The word ‘maquis’ has subtly different meanings in English and French. The word originates from the Corsican term for the dry scrub which covers the hills of southern and Mediterranean France, but even more so from a Corsican expression prendre le maquis , which means to shelter in the woods to escape the authorities or a vendetta (to go underground). Even today, the word is used by the French primarily to describe those who resisted the Germans by going into the countryside and especially the wilder places. They formed into groups which sometimes took the name of the area they operated in – for instance, le maquis du Vercors . The term maquisard in French denotes someone who belonged to a maquis cell, usually in a rural area.

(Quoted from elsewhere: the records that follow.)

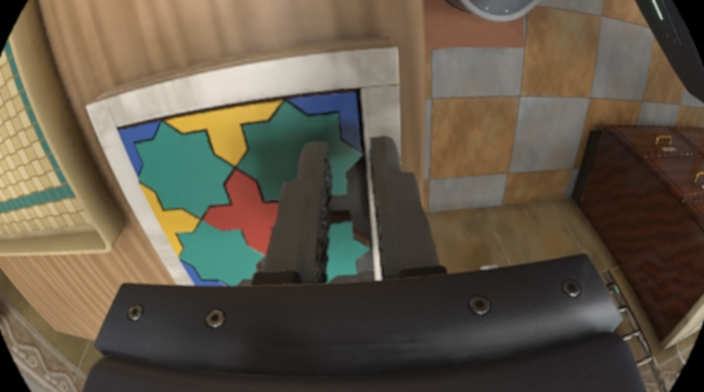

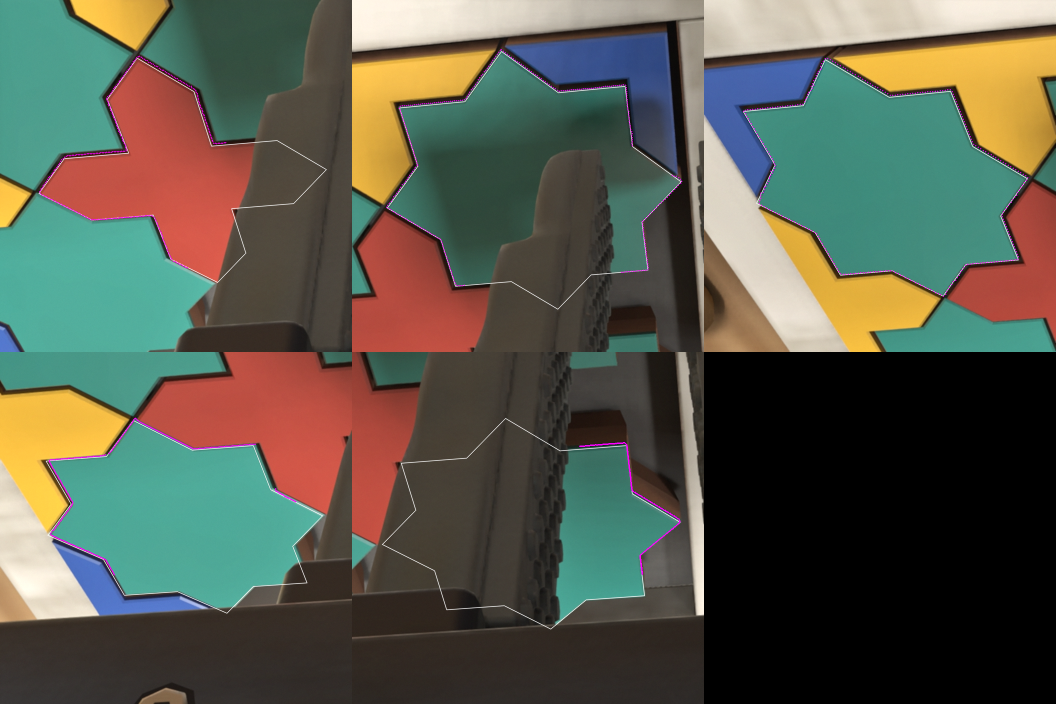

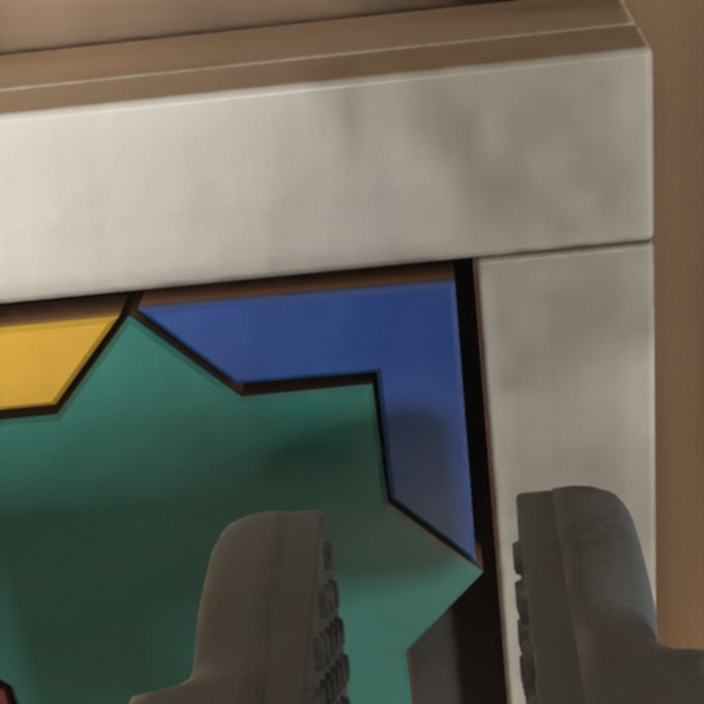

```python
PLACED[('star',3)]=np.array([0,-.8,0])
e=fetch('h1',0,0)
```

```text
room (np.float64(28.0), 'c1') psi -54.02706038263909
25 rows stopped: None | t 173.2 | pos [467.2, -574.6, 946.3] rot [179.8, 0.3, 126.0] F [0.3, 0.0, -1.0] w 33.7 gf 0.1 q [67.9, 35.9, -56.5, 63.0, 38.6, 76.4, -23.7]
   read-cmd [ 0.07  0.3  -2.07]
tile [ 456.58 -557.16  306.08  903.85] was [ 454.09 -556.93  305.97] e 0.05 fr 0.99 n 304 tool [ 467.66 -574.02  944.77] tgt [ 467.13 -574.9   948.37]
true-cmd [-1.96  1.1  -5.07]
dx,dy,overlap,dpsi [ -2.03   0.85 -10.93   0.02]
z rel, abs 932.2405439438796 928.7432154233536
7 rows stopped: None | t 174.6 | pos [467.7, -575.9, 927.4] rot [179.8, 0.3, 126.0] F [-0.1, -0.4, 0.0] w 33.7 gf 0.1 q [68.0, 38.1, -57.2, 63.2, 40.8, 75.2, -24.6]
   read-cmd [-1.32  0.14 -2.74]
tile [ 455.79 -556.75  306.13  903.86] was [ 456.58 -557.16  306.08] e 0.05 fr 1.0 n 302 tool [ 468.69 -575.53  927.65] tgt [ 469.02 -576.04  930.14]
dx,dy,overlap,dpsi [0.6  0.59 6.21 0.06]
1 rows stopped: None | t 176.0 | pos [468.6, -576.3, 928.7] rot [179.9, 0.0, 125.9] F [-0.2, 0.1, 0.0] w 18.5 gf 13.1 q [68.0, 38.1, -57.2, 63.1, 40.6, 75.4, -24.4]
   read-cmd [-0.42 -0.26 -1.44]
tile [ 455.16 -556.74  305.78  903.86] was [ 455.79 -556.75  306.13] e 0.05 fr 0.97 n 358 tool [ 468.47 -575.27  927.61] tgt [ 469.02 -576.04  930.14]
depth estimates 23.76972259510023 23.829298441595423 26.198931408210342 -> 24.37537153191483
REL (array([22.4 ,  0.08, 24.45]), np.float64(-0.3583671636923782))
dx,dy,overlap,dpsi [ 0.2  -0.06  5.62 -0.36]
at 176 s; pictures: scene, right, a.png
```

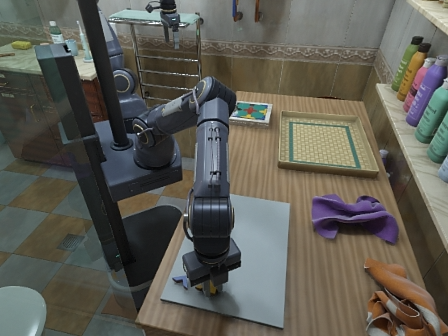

In French the term is not normally taken to apply to those who belonged to urban Resistance groups (for example, in Paris or Lyon). In modern English usage, however, the word Maquisard has become, for all practical purposes, synonymous with that of a Resistant, whether urban or rural. Since this is an English book the word Maquis is used in the English sense, except where it is plainly inappropriate to do so.

One of the problems with writing this book has been the story’s high degree of complexity and detail. In an attempt not excessively to confuse the reader, I have tried to keep the personal names of those who played a minor role in the story out of the main text. For those interested, these, where known, are given in the Notes. Similarly, I have removed from the main text as many of the military unit names as possible; these too can be found in the Notes. And finally, in the same endeavour, I have submerged some of the myriad organizations involved in both London and Algiers. Thus the main directing French organization in London, the Bureau Central de Renseignements et d’Action (BCRA), is referred to simply as ‘London’ or ‘de Gaulle’s headquarters in London’, while the main Algiers organization for directing the Resistance in southern France, the Special Projects Operations Centre (SPOC), becomes just ‘Algiers’.

For the same reason and in the hope it will make them more accessible to the reader, I have tried to simplify the references by providing abbreviations for the main archives which I have consulted (such as TNA for the British National Archives at Kew, and NARA for the US National Archives and Records Administration). A key giving each of these abbreviations can be found at the start of the Notes section.